The moonlight descended on the east side of the Wagner Tower like an ancestral bone dust. The ectoplasm of a vague awareness crossed a tenant’s mind seeking for oblivion: finally, the dull blows coming from God knows what remote corner of the old building had decided to quit and he would have slept. However, between the seventy-fifth and seventy-fourth floor, a particularly fine ear could have still seized an intermittent, stifled counterpoint of voices.

“I feel that this unusual condition is helping us bring out some interesting perspectives, Mendo.” In breaking the silence, the psychotherapist’s voice had soon lost its initial momentum.

“...”

“I want you to know that this time won’t be billed, go ahead if you feel like it.” She tried to assume a playful expression. Hidden underneath her short suit jacket, Dr. Wallace’s fingers were nervously playing with a fluorescent orange rubber bracelet.

“No-one is ever suspended, not even now with seventy-four floors of nothing underfoot...”

“Well, this is certainly a positive observation...”

“Shut up, you don’t not know a shit.” An almost calm remark, pronounced with a firmness that hit Dr. Wallace like a bucket of frozen water.

“Have you ever thought, doctor,” Mendo continued, sharply spelling out his last word, “that the fear of emptiness, the horror vacui as they defined it in the Middle Ages, is nothing but the unconscious and desperate attempt to look away from the ultimate truth?”

Since the elevator had blocked its descent, the patient had confined himself to a corner on the opposite side of the entrance. His left leg was now dancing grotesquely, animated like it had a life of its own and in contrast with the cadaveric stiffness of his other body parts.

“I never thought of that.” Dr. Wallace wisely responded in brief, observing for the umpteenth time the assistance number carved on the elevator control panel.

“Mmmm...” A growing moan on the other side of the narrow cabin.

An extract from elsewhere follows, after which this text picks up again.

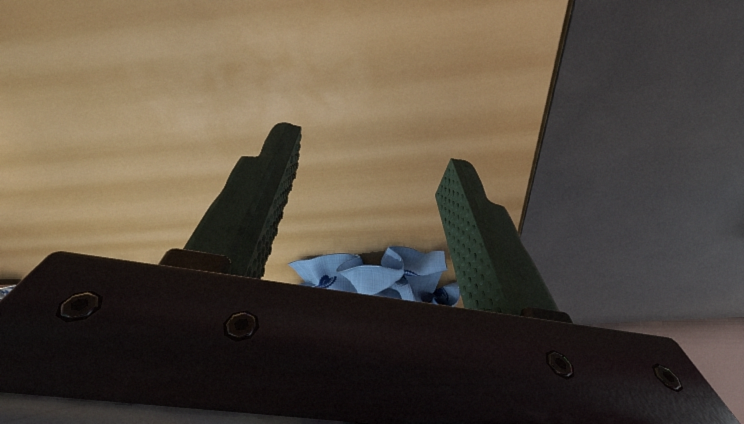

The doctor instinctively thought of her daughter that night, when the wind had hit the fixtures of the old house in the mountains so intensely that it produced an endless banshee howl. The little girl had made a sound of compressed horror, just like that.

If only she had known, she would have never asked Mr. Anatoliy “Mendoza” Volkov, an extraordinarily subtle personality, to follow her downstairs after that emergency therapy session in her office. On the other hand, he was one of her first and most challenging patients. Furthermore, he used to pay awesomely.

“Because the void swarms.” Now his eyes were on the doctor, sunken out and bugging out at the same time.

“Soon they’ll free us, do you think you’ll keep writing that song you were talking about?” Dr. Wallace ventured. She realized that the silk shirt was soaking with her acrid sweat.

“It’s the Yellow King’s dominion, he comes from the void, it’s him who made me do those things. I did not want to.” His whine ripped open in a sinister vocal of terror.

“Mendo ..” She did not know what to add. Now the doctor’s hand, behind her sweating back, was pressing the assistance button convulsively.

His wide open eyes. They had stopped staring at her and now they were pointing up, right behind her shoulders.

“Mendo, what’s up?”

“The Yellow King. He’s here.”


My ending

She didn’t turn. She didn’t have to. There was nothing outward to warn her like the intake of breath or the rustle of clothing. He had no need for either, but all the same she felt his presence and was relieved.

When she spoke, she could hear him repeating her words a syllable or two behind, his voice a dull, bass hissing stripped of all inflection.

“Is he?” she asked. “The very one responsible for your crimes?”

“…crimesss.”

Mendo’s mouth opened and closed reflexively, gasping for air and understanding at the same time. Years of schooling her face into an expression of clinical detachment kept Dr. Wallace from showing any amusement or smug triumph. Although his insults had stung, she hadn’t done this as a cheap parlor trick to prove a point. Real fear had made her call out to her lover and it was pure luck they had stopped between floors, suspended in a liminal space which made it easier for him to pierce the veil and come to her aid.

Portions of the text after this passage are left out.